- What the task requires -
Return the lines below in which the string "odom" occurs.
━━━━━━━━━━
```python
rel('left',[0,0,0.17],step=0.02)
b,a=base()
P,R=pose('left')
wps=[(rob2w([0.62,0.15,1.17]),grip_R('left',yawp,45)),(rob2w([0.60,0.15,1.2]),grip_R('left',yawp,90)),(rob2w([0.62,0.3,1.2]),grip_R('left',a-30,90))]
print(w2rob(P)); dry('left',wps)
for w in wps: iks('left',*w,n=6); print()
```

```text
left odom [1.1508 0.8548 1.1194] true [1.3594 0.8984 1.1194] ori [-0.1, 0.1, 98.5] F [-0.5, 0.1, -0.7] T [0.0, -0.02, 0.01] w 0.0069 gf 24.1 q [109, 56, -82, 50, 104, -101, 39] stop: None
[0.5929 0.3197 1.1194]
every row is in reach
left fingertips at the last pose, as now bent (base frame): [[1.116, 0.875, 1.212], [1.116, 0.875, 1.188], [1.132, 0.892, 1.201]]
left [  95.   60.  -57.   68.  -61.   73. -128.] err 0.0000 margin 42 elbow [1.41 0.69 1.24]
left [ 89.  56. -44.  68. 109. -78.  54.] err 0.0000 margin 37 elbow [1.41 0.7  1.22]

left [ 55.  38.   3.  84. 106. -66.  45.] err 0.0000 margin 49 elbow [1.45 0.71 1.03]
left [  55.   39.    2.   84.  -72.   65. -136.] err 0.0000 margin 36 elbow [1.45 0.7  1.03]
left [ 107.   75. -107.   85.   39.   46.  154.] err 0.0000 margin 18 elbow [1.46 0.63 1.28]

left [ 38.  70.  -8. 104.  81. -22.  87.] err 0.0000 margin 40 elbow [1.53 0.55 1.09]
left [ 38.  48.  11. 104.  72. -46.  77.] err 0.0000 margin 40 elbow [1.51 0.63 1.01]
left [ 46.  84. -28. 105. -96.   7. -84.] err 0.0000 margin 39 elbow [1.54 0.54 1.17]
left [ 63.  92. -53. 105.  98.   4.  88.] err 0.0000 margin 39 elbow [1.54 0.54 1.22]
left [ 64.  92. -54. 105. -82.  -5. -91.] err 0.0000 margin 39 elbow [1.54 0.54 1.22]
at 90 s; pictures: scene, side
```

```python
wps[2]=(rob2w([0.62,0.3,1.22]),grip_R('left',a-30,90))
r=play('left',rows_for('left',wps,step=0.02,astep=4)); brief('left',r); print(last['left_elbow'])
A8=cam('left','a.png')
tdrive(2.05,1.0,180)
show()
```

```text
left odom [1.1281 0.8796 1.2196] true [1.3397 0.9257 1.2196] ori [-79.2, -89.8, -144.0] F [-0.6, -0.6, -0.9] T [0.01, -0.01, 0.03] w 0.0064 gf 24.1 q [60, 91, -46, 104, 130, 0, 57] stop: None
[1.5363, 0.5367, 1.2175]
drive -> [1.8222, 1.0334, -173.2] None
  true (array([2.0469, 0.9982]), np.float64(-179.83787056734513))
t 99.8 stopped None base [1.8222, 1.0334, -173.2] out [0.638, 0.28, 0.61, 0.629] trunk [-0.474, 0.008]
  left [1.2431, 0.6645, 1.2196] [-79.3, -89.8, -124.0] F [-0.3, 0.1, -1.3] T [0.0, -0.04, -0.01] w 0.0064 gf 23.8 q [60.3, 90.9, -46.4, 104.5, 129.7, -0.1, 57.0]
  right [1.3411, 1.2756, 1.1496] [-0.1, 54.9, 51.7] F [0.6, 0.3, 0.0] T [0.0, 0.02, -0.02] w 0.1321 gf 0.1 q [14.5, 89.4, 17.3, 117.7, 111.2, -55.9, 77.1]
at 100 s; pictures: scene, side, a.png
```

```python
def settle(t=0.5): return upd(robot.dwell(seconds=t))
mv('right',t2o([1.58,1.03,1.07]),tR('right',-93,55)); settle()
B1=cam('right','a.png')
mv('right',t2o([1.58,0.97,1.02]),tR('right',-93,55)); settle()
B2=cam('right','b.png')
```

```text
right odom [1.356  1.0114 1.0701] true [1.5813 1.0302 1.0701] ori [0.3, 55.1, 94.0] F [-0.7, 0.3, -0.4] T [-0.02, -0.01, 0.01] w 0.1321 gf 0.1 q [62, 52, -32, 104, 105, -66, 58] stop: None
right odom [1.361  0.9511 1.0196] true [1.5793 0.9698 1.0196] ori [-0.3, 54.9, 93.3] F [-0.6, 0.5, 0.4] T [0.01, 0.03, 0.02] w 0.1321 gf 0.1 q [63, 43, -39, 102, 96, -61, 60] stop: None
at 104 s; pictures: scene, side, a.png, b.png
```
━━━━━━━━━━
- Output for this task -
left odom [1.1508 0.8548 1.1194] true [1.3594 0.8984 1.1194] ori [-0.1, 0.1, 98.5] F [-0.5, 0.1, -0.7] T [0.0, -0.02, 0.01] w 0.0069 gf 24.1 q [109, 56, -82, 50, 104, -101, 39] stop: None
left odom [1.1281 0.8796 1.2196] true [1.3397 0.9257 1.2196] ori [-79.2, -89.8, -144.0] F [-0.6, -0.6, -0.9] T [0.01, -0.01, 0.03] w 0.0064 gf 24.1 q [60, 91, -46, 104, 130, 0, 57] stop: None
right odom [1.356  1.0114 1.0701] true [1.5813 1.0302 1.0701] ori [0.3, 55.1, 94.0] F [-0.7, 0.3, -0.4] T [-0.02, -0.01, 0.01] w 0.1321 gf 0.1 q [62, 52, -32, 104, 105, -66, 58] stop: None
right odom [1.361  0.9511 1.0196] true [1.5793 0.9698 1.0196] ori [-0.3, 54.9, 93.3] F [-0.6, 0.5, 0.4] T [0.01, 0.03, 0.02] w 0.1321 gf 0.1 q [63, 43, -39, 102, 96, -61, 60] stop: None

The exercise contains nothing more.